When we splash out, we break into the Bordeaux collection (favor pauillac or pomerol), or drink pink (champers... I like Laurent-Perrier).
Depends what I'm eating...
For lamb, and rich "meaty" dishes, I've been drinking DeKrans 2004 Red Stone Reserve (blend of Touriga Nacional and Cab Sauv). This wine was discounted at the LCBO some time back, and I bought tonnes. Great long finish with balanced tannic structure.
For some heavy pasta/cheese dishes, I'm partial to Ontario Baco's, and sway toward Henry of Pelham, which I have found to be the most consistently good.

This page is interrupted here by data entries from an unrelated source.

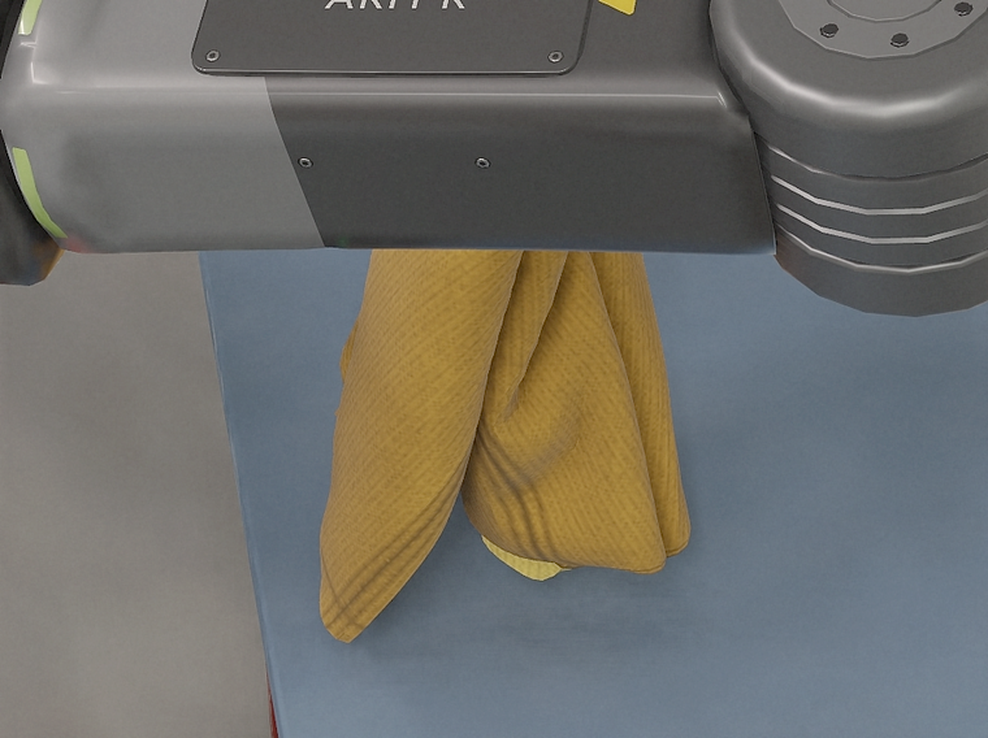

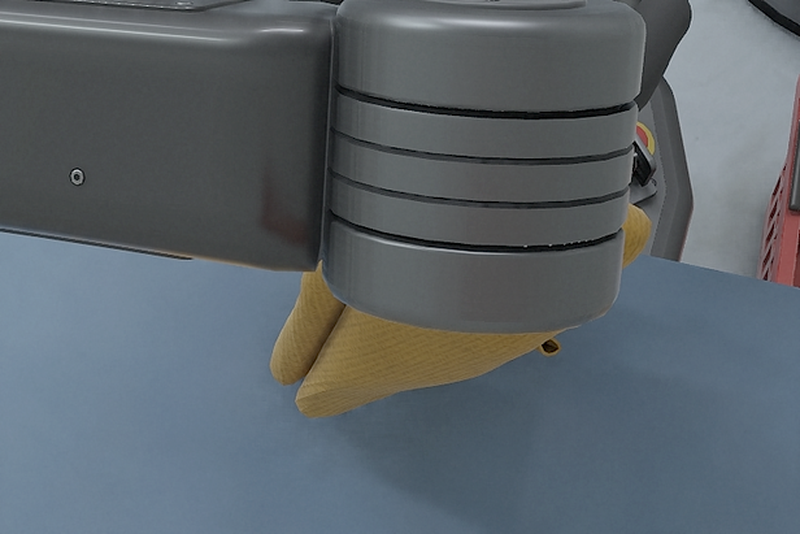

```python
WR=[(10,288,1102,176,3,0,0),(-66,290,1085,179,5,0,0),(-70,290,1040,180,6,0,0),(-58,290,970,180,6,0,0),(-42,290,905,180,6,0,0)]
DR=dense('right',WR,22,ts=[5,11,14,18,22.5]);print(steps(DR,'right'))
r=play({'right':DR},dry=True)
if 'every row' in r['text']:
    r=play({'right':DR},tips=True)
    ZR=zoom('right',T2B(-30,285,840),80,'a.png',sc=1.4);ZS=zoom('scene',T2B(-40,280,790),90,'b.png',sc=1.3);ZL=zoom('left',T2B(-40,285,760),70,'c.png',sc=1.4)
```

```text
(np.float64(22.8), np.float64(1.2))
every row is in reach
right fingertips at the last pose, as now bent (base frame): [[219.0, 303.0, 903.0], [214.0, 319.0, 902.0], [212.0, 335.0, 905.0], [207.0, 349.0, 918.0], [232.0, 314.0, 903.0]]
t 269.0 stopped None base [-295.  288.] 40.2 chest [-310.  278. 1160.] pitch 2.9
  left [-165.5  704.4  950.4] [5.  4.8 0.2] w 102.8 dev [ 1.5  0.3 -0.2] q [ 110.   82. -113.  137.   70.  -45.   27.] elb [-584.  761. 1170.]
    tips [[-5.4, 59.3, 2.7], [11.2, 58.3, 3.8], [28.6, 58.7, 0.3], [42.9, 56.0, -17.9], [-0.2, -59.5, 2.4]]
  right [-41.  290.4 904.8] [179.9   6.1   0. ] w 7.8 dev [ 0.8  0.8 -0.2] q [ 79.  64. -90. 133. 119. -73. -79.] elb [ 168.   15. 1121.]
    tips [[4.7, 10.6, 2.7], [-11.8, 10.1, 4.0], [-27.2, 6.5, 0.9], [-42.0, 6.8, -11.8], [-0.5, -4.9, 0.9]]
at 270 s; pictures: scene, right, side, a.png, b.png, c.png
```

I am not a wine snob. For everyday drinking, when really all I want is something easy to drink and cheap, I like Farnese Montepulciano d'Abruzzo, $7 for a 750ml bottle. I discovered it because it's also the house red at Terroni, maybe it's just the atmosphere there, but we always end up ordering more.
Used to really enjoy a white from Chile...Ochagavia for about $9...haven't seen it in the LCBO for a few years though
Definitely not a wine snob. Just learning really. We like to experiment and buy different wines - sometimes this results in a pleasant surprise, sometimes it results in spitting it out into the sink. So we like to keep a few reliable bottles around just in case our adventure fails.
We really like Cave des Papes Heritage Cotes-du-Rhone - it's around $15.
Something else to consider - I know most of you out there will cringe at the thought - for good value and for being good to the environment, for an everyday wine French Rabbit Cabernet Sauvignon in the tetra pack works for us. It's around $13 for 1000ml (instead of 750) - and it's great for canoe trips! (I'm not sure I would ever serve it to guests though...)
For a "house wine" I guess it has to be something widely available from the LCBO or Vintages regular list.
Goats Do Roam is pretty dependable and versatile
(though I'm contemplating an animal wine boycott)
Reserve Perrin is pretty consistent
(for a French vino under $15)
Also, if you can track down any of the Finca Flichman "Expressiones" (Argentina) that were around the past month or so, buy as much as you can. Believe the hype; these wines are a great value.
re: A Train
Hey A Train.
Tried it last night, and was pretty underwhelmed. Not much of a finish, and overall, it just tasted....weak...don't know if that's a good way to express it, but that's all I kept thinking. To me, it didn't seem to have any legs and it was completely overshadowed by the second bottle we opened (of a different wine of course). Wasn't too memorable, and I don't think I'll buy it again - others around the table agreed (admittedly none of us are experts). I'll stick with the Perrin Reserve.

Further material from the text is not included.